Оставшейся жизни не хватит, чтобы прочесть книги, которые он читал. Не говорю о детективах, в том числе и талантливых, — «от бессонницы», для разрядки, чтобы отвлечься от «текущей действительности» (как на футболе и на хоккее!). Он читал трудную философскую прозу, очерки по истории, эстетике. Читал медленно, смакуя иные страницы, постоянно делая для себя какие-то открытия, радуясь подтверждению своих идей Борхесом или Владимиром Соловьевым, Сенекой или Львом Гумилевым, Т. С. Элиотом или Федором Степуном. Он любил «прикреплять» наиболее созвучные мысли-афоризмы из прочитанного к циклам своих стихотворений — в качестве эпиграфов, и тут спорить с ним насчет целесообразности такого «прикрепления» было бесполезно. Характерна одна из последних «заготовок» — выписка из Р. М. Рильке: «…Благодаря свойствам русских людей я почувствовал себя допущенным в человеческое братство», возвращающая нас к мысли о главном в облике Дудина — поэта и гражданина.
Ну, а о том, как он любил поэзию, русскую и мировую, как в атмосфере этой жил, — тоже отдельный большой разговор. Он знал поэзию не механическим, мертвым знанием эрудита, а сопереживающим сердцем. И можно было догадаться, почему в эту минуту он произносит строки К. Случевского или Бунина, в другую — Блока или Пастернака, Тихонова или Гумилева, Андрея Белого или Державина. В последнее время он все чаще повторял стихи Мандельштама: «Образ твой, мучительный и зыбкий, я не мог в тумане осязать. «Господи» — сказал я по ошибке, сам того не думая сказать..» Он мог прямо на улице твердить и твердить засевшую в нем строку, вышагивая.
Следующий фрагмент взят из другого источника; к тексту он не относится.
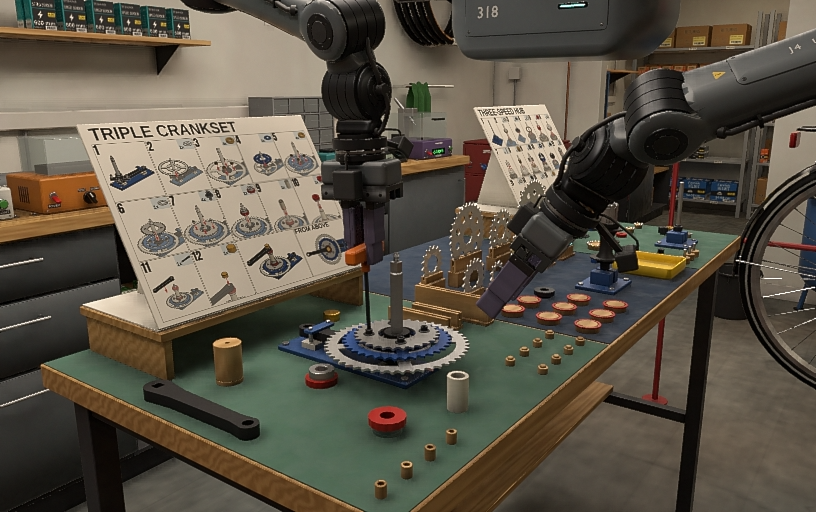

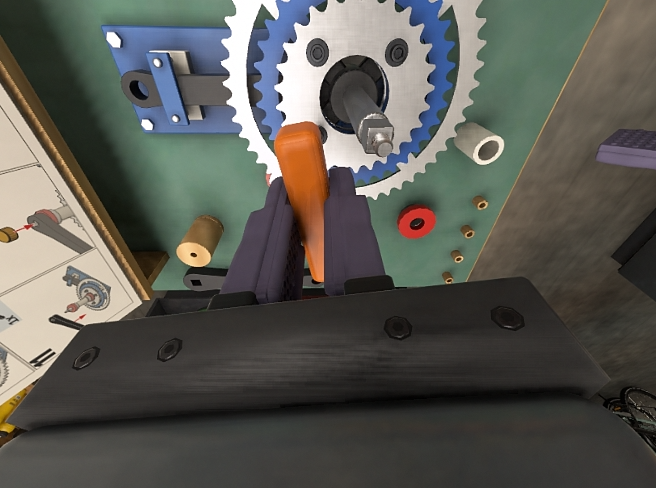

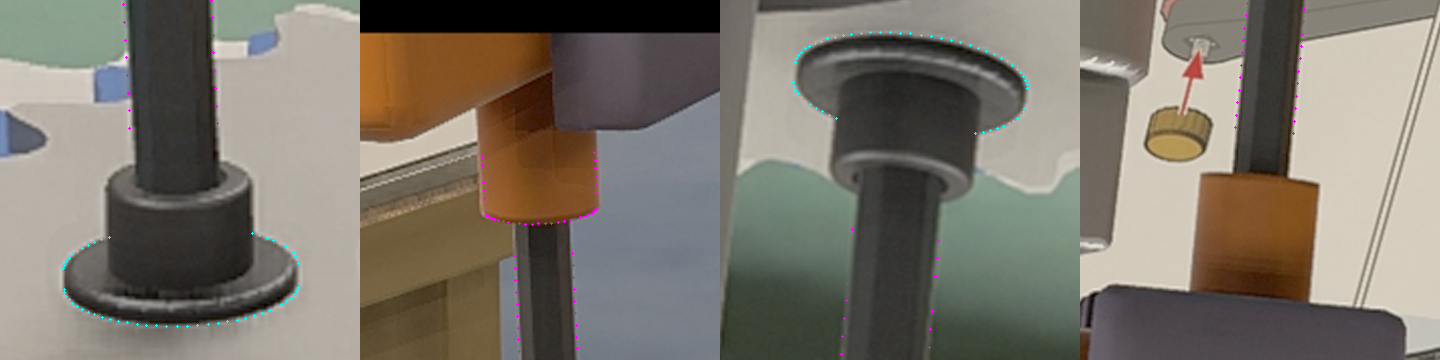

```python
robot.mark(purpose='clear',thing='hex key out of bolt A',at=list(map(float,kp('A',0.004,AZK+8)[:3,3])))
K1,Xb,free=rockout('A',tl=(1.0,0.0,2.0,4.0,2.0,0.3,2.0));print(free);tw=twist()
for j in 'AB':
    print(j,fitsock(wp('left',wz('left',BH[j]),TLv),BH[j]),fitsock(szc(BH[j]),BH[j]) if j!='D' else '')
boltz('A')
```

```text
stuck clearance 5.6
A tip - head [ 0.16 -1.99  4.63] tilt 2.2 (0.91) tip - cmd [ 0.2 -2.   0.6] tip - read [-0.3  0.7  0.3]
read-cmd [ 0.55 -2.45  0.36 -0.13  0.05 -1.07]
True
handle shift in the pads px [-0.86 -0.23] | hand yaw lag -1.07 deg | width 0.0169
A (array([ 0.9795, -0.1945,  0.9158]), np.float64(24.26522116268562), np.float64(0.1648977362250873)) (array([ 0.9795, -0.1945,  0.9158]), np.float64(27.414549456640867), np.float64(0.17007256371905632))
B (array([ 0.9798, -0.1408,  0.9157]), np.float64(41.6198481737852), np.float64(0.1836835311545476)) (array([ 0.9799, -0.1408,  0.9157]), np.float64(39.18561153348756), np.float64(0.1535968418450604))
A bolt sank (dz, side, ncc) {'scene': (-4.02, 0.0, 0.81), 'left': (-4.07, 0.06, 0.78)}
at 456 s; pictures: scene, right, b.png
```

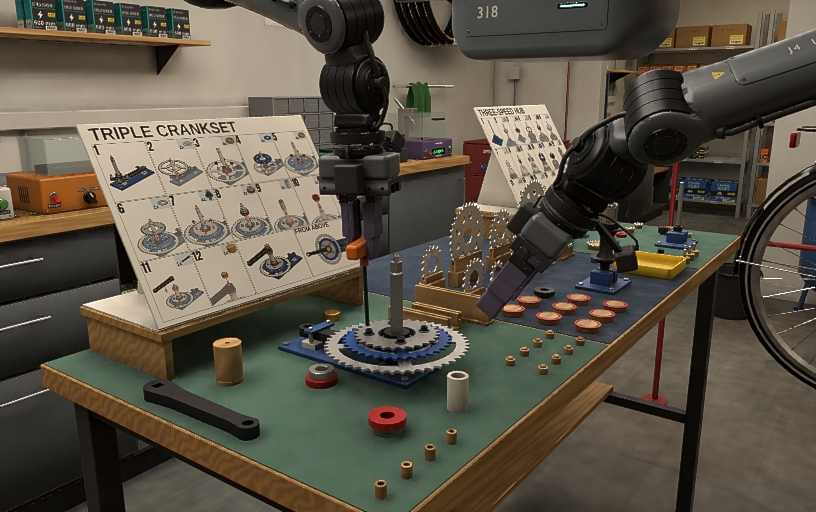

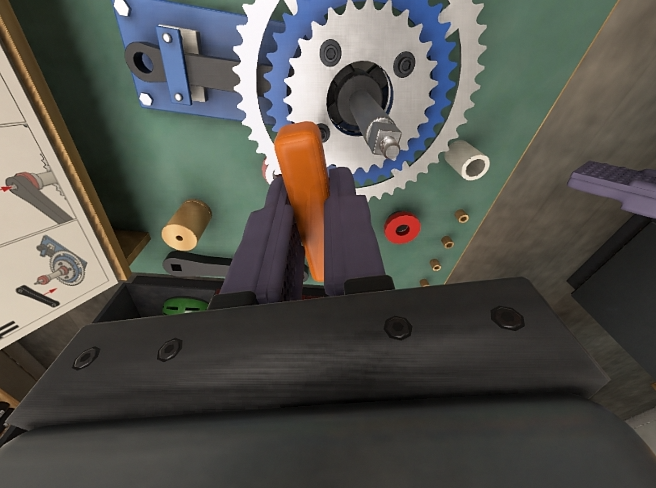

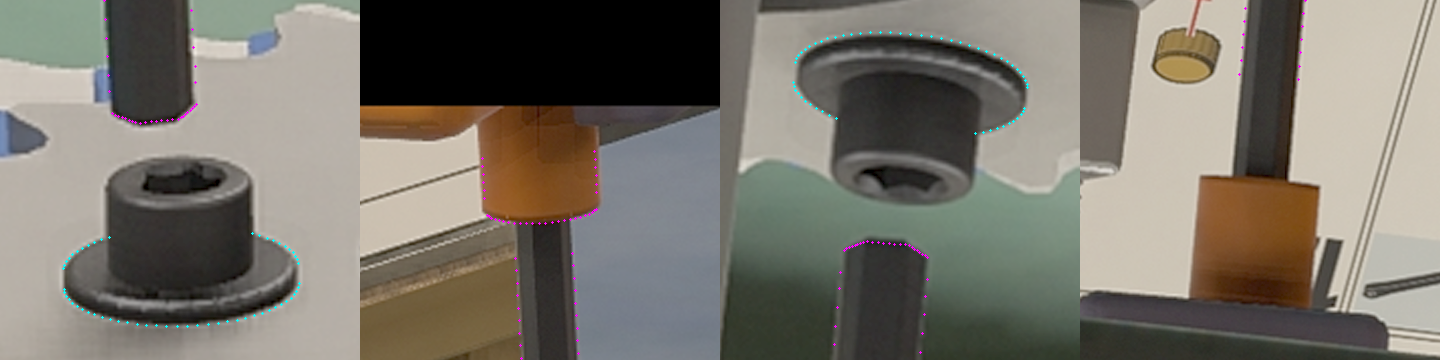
Мог и перейти мгновенно с высокой поэзии на очередную «грешную рифму» («… Твой город стал теперь на вид по-европейски блядовит»), на прибаутки, попевки собственного сочинения или чьи-то, «исправленные и дополненные:
Через тумбу-тумбу. раз,
Через колотушку
Целовали девки нас
В самую макушку.
Он любил «солнышко», торопил время зимой, когда день начнет прибавляться «на воробьиный нос» и, значит, есть надежда «опять походить по зеленой траве».
И теперь, каждой весной, уже без него самого, я непременно услышу на одном из перекрестков элегический камертон наших пеших прогулок по городу:
Звезда полей над отчим домом
И матери моей печальны рука.
Услышу голос, произносящий эти слова, и стихи уведут за собой в далекие дали времени, где стираются границы между прошлым, настоящим и будущим, где навсегда вместе, рядом те, кого мы любим, для кого жили на этой земле.